Les réfugiés reçoivent une quantité limitée de savon qu’ils utilisent pour se laver et laver les vêtements, la literie et les ustensiles de cuisine. Comme la gale se propage par contact prolongé de peau à peau ou si on partage de la literie pouvant contenir des cellules de peau, le lavage devrait être plus fréquent. Mais comme l’a expliqué une femme rohingya, « [la source d’eau] est loin, et il y a des horaires fixes à respecter. J’aimerais me laver tous les jours, mais je ne le fais que tous les deux ou trois jours, parce que les douches sont à l’extérieur et cela me rend mal à l’aise. » Les douches se trouvent dans les aires communes et beaucoup de femmes ne s’y sentent pas en sécurité, surtout après la tombée de la nuit, en raison de l’insécurité dans les camps.

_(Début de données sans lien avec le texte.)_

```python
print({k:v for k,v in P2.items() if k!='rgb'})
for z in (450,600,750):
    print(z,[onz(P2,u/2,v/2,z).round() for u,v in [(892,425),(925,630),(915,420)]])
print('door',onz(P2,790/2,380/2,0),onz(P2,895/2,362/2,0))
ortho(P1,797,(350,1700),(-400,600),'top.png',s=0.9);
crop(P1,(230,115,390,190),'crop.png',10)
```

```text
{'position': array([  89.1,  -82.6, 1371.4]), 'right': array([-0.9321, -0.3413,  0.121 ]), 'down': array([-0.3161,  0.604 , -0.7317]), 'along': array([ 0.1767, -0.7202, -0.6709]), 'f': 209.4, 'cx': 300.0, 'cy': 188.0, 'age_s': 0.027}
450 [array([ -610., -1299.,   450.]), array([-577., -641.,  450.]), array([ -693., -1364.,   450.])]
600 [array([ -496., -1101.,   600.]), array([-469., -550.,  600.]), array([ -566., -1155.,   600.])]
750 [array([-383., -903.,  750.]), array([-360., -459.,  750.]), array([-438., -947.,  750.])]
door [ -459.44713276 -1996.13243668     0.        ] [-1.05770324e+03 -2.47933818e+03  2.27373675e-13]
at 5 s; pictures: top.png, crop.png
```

MSF travaille sur une approche à deux volets pour lutter contre l’infection, en combinant une augmentation de la disponibilité des traitements dans ses installations et un travail communautaire. L’équipe de promotion de la santé de MSF dispense une éducation sanitaire aux familles touchées sur la façon de désinfecter les espaces de vie et de mettre en œuvre des pratiques qui limiteront le risque de contracter à nouveau l’infection.
Cela fait près de cinq ans que 800 000 Rohingyas ont franchi la frontière du Bangladesh depuis le Myanmar pour rejoindre ceux qui avaient déjà fui les cycles récurrents de violence perpétrés contre eux par l’armée du Myanmar. Aujourd’hui, on estime à 920 000 le nombre de personnes vivant dans les camps, mais peu de choses ont changé en termes d’infrastructures, en particulier en ce qui concerne l’eau et l’assainissement.
La réponse actuelle est basée sur une intervention d’urgence datant de 2017 qui est désormais dépassée et qui ne répond plus aux besoins à long terme de la population. Le nombre élevé de cas de gale que nous observons actuellement n’est qu’un exemple de l’impact des conditions de vie sur la santé et le bien-être de la population.
« Nous travaillons dans des centres de santé surpeuplés et avons donné la priorité aux conditions médicales les plus graves; par conséquent, nous n’avons pas constaté l’ampleur de la prévalence de la gale jusqu’à ce qu’elle ait un impact négatif significatif sur la population rohingya dans les camps. Nous nous efforçons maintenant de donner un traitement efficace au plus grand nombre de patients et à leurs contacts dans les plus brefs délais. Parallèlement, nous soulignons le besoin d’améliorer les conditions de vie des gens. La gale est généralement assez facile à traiter et à gérer, mais lorsque les gens vivent dans des conditions comme celles que l’on retrouve dans les camps de Cox’s Bazar, les défis sont multiples », explique Mieke Steenssens, coordonnatrice médicale de MSF.
MSF au Bangladesh
Cela fait près de cinquante ans que MSF fournit de l’assistance médicale et humanitaire au Bangladesh, où elle gère une gamme d’activités pour répondre aux besoins en évolution. MSF a travaillé pour la première fois au Bangladesh en 1972, après l’indépendance du pays, en y envoyant des médecins pour soutenir des projets médicaux menés par diverses organisations caritatives, y compris des hôpitaux à Khulna et dans le nord-ouest du Bangladesh, ainsi qu’une banque de sang à Dhaka.